God’s Word for You
1 Corinthians 13:4 Love is patient. Love is kind.
by Pastor Timothy Smith on Friday, May 26, 2023
4 Love is patient. Love is kind. It does not envy. Love does not boast. It is not arrogant.
None of the words in this verse are adjectives. Adjectives would be words that describe what a noun (in this case, love) is like. Here, all of the words are verbs. That means that they all depict what love does. Love is our subject, but it is shown by its actions. It is the way love acts that we see its true qualities.
Love is patient (μακροθυμεῖ). To be patient is to persevere, to wait for someone without causing them unnecessary stress, without giving them any criticism. God’s patience with his people lasts from generation to generation. “Our Lord’s patience means salvation (2 Peter 3:15), and our own patience comes from godly wisdom. “It is to man’s glory to overlook an offense” (Proverbs 19:11). Solomon observed that patience is better than pride, because the end of a matter is better than its beginning (Ecclesiastes 7:8). Love keeps calm without anger or resentment, and love keeps this up no matter how long it must endure.
Love is kind (χρηστεύεται). To be kind is to treat someone well, especially without any motive of getting something in return, or of testing someone to see what their reaction will be. Perhaps this is what led Agatha Christie to make her observation that “Women are not kind, but they can be gentle.” The word here does not occur anywhere else in the New Testament, but we find it in the earlier writings after the New Testament was completed. To be kind is to show kindness, which includes generosity but also takes time to teach, to share, to reassure. To be kind is to tell a child with new glasses that you like her glasses. To be kind is to tell a young man who just timidly preached his first sermon that you never thought of this or that in the word of God before, and to thank him for sharing the text the way that he did. To show kindness is to be active about building up the people of God.
Love does not envy (οὐ ζηλοῖ). Our word “zeal” comes directly out of this Greek word. The Lord can be zealous for his people and for his own holy name (Ezekiel 39:5), but here the word is obviously zeal or envy in a bad, sinful sense. Love does not become jealous when someone else prospers. James uses this word (translated “covet”) when he says: “You want something but don’t get it. You kill and covet, but you cannot have what you want” (James 4:2). That is one side of being envious.

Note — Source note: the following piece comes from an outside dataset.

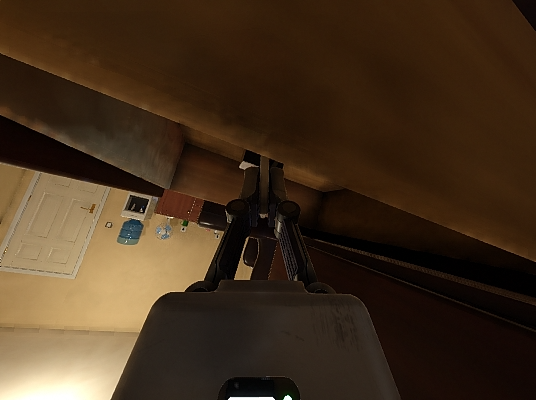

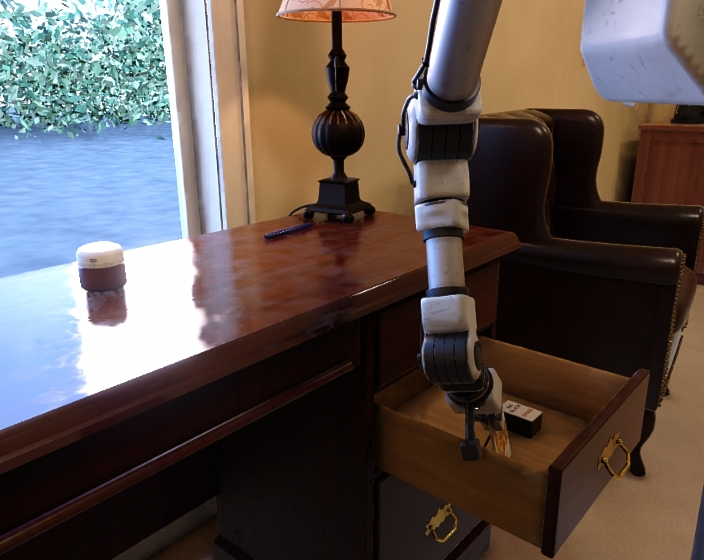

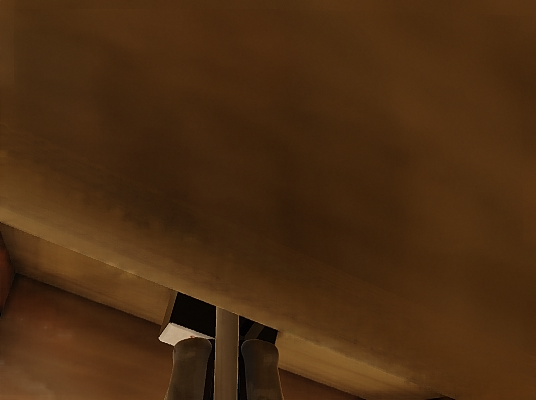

On the other hand, love will not hold back praise where praise is due. Love laughs and does not sulk when it loses at cribbage or checkers. Love even compliments the other player, just as love compliments the cook after a meal. In simplest terms, love is never a sore loser and never withholds what should be given. Love is a good sport.
Love does not boast (οὐ περπερεύεται). Bragging overestimates one’s worth and ability, puffing a sinner up like a bullfrog about to split open. The Lord said to the prophet, “See, he is puffed up… but the righteous will live by faith” (Habakkuk 2:4). One who boasts about himself with no cause to boast is a fool. “The mouth of the fool gushes folly” (Proverbs 15:2). Writer Terry Nation touched this truth with his exasperated quip: “You make your incompetence sound like an achievement!”
Love is not arrogant (οὐ ϕυσιοῦται). This word is connected with the previous one, and the two are sometimes found together: “To the arrogant I say, ‘Boast no more’” (Psalm 75:4; cp. Romans 1:30; James 4:16). “A fool finds no pleasure in understanding, but delights in airing his own opinions” (Proverbs 18:2). In a sense, to be arrogant is a general behavior while boasting is a specific action. Jesus said that arrogance is one of the evils that comes from the inside to make a man unclean (Mark 7:22). The Lord hates arrogance, pride, evil behavior and perverse speech in particular (Proverbs 8:13).
What if Jesus had been unkind rather than kind? When they ran short of wine at a wedding, did he have the servants fill up have a dozen stone jars with water and dump it over the groom’s head on account of his bad planning? What if Jesus has been arrogant about his powers, boastful about his miracles, laughing at his disciples when they were unable to do the things he could do? What if Jesus had been envious of the glory Caiaphas had as high priest? What a strange gospel it would be if Jesus had plotted to kill Caiaphas instead of the other way round. What a strange gospel it would be if Jesus had been jealous of Peter’s beautiful wife, or if he forced his followers to walk three paces behind him whenever he was walking.
What a glorious Savior we have, who did none of the things we do! Our humble, donkey-riding, child-blessing, foot-washing, crucified Savior Jesus showed us what love truly is. What a hard lesson this is to learn and to apply. But what a friend we have in Jesus, who was never impatient, never unkind, and who did not envy, boast, or brag. May we follow his example, but more than this, may we be truly thankful for his righteous acts! By the grace of God, what Jesus did so well and so perfectly becomes ascribed to us by faith, so that when God sees us, he sees what Jesus did in our place. He brought glory to the Father by completing the work he was given to do (John 17:4). And now he has arrayed us in Christ’s robe of righteousness (Isaiah 61:10), to be seated with him in the heavenly realms (Ephesians 2:6).